Erica Garner

Erica Garner has been declared brain dead. Her family is praying for a recovery.

Almost as soon as Black Lives Matter started to become a real political force, as its “die ins” were being staged all over the US and attracted protestors of all races, the Democratic party moved in to leash and collar the budding movement by co-opting it at the national level. Die ins stopped. People from professional activist backgrounds suddenly appeared in leadership roles.

Erica Garner also protested against police brutality against blacks. She never became part of the Black Lives Matter power structure and instead operated as an independent voice. The minimal mention of Erica’s condition on the Black Lives Matter Twitter feed, and in the Democratic centrist mainstream, is telling, and says everything you need to know about what the co-opted Black Lives Matter has become, which is a pallid, gentrified shadow of its former self.

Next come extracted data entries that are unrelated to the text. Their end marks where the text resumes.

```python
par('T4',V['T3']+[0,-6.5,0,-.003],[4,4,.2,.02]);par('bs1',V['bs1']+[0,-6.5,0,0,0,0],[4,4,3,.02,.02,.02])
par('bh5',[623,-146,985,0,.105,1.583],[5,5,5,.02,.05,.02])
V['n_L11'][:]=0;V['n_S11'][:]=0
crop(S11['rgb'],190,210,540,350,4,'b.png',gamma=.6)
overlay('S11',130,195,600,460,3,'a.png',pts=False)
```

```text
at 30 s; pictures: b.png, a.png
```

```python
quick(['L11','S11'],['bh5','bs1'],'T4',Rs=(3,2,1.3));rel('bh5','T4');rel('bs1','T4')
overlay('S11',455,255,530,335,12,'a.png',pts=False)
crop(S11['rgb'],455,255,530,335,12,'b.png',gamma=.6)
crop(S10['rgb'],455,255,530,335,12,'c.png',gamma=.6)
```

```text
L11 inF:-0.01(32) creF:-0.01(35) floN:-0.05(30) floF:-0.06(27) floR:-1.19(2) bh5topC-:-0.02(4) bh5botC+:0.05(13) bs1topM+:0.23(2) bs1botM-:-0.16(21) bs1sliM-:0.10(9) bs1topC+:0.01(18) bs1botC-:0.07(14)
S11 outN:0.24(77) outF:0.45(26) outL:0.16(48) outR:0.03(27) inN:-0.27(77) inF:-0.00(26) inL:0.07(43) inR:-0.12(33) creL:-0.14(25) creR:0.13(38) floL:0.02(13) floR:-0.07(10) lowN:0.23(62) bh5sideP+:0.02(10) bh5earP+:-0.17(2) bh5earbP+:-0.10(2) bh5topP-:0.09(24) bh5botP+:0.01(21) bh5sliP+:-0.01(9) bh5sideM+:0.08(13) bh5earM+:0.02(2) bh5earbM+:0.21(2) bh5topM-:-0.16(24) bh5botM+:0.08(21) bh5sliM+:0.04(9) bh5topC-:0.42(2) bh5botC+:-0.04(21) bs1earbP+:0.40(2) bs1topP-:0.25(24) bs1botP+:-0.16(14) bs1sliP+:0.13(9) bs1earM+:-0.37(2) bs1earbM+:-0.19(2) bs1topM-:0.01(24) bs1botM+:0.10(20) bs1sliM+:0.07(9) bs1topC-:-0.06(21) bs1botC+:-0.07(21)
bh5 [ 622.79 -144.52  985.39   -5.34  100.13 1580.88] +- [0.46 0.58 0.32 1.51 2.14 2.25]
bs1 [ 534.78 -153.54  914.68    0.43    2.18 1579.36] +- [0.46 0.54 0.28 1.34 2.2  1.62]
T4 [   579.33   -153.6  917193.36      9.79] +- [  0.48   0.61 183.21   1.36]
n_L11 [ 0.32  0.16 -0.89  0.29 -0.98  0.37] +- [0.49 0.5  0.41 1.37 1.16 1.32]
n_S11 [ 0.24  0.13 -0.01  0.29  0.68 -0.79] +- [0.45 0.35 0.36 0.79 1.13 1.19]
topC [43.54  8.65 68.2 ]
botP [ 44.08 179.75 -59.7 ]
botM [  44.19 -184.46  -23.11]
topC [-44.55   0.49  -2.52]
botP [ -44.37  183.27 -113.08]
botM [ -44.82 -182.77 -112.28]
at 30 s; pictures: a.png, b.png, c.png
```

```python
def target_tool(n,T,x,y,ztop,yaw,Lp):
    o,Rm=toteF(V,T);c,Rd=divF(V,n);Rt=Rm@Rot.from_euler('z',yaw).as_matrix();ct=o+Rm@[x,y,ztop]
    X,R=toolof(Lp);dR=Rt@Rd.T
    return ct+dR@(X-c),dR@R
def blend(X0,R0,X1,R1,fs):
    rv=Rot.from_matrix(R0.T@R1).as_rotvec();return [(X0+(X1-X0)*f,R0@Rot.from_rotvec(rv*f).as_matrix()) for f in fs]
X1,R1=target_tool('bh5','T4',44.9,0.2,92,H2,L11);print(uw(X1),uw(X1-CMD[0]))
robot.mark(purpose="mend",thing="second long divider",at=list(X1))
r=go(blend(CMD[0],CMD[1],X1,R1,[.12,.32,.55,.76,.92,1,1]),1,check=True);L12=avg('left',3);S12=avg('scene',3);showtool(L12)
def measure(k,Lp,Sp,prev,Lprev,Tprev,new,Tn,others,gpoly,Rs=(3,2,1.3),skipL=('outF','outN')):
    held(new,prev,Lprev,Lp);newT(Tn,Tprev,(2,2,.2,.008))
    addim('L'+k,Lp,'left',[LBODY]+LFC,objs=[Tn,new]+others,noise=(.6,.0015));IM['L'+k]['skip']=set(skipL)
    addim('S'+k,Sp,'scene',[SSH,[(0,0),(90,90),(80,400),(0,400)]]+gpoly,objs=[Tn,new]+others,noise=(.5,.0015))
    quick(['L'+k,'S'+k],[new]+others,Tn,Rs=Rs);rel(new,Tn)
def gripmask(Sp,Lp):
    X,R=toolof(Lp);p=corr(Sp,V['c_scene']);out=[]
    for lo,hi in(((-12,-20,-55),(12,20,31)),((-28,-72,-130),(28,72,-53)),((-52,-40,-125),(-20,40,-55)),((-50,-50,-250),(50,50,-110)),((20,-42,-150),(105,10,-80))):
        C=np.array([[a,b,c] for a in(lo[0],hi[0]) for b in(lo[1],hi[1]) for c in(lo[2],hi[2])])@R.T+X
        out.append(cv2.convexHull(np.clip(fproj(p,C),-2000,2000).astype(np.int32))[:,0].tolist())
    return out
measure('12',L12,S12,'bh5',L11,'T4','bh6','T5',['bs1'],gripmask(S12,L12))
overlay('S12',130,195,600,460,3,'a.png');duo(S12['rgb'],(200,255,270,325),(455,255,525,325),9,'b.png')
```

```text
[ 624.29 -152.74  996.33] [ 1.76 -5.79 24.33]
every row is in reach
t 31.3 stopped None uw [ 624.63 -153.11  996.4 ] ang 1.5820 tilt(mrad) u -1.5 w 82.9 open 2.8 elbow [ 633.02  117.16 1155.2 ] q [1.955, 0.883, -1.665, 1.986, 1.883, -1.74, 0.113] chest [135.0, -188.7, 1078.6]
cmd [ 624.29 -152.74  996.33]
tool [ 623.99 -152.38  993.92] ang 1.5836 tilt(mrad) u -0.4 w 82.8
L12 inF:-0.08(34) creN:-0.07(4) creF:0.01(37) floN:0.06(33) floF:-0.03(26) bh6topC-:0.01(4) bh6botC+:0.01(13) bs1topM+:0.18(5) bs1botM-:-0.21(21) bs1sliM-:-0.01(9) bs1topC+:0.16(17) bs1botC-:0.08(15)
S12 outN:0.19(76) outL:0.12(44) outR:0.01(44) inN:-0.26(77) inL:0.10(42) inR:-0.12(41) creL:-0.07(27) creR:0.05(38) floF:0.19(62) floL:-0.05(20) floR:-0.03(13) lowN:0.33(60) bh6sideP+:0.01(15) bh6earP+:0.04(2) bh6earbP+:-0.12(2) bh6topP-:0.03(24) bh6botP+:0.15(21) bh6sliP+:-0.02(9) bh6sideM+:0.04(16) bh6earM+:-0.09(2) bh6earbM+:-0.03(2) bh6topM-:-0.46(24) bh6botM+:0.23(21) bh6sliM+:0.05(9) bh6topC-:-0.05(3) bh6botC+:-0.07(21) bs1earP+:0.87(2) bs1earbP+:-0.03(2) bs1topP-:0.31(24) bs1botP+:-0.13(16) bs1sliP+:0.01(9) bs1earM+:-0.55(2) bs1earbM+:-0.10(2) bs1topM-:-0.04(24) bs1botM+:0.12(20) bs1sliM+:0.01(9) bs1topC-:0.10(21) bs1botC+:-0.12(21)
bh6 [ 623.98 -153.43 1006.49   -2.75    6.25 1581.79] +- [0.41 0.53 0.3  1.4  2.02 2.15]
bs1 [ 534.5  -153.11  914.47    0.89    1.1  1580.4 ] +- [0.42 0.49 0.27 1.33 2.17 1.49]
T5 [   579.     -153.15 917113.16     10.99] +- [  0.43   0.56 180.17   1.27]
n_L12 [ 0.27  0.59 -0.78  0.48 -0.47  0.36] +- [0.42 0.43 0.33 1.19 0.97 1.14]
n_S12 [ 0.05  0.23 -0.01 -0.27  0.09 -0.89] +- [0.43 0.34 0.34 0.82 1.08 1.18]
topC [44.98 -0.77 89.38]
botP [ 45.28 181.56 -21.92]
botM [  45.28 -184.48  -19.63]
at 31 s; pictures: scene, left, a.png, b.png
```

Erica was determined, authentic, fearless, and raw. Her voice was not domesticated by media training and messaging. She did not aspire to celebrity status. She spoke clearly and directly about injustice, struggle, and hope.

From D. Watkins at Salon:

I met Erica Garner in 2016 at a town hall held by Barack Obama and ABC News in Washington, D.C. We were both upset by some of the remarks made by the then-president, specifically regarding how he spoke about police violence, and I was even more upset that she didn’t get a chance to speak. Her dad’s death had focused international attention on the issue of police brutality against black Americans, and she had traveled all the way from New York to D.C. because she was promised a chance to address the president. Garner stormed out of the room, letting everyone have it, including the Secret Service. Ultimately, she was given the opportunity to speak with Obama and told him how she really felt. She didn’t kiss up to him or beg to take a picture with him because he was the first black president; she gave him the hard facts about what black people were really going through all over the country at the time, and challenged him to do something about her father’s death.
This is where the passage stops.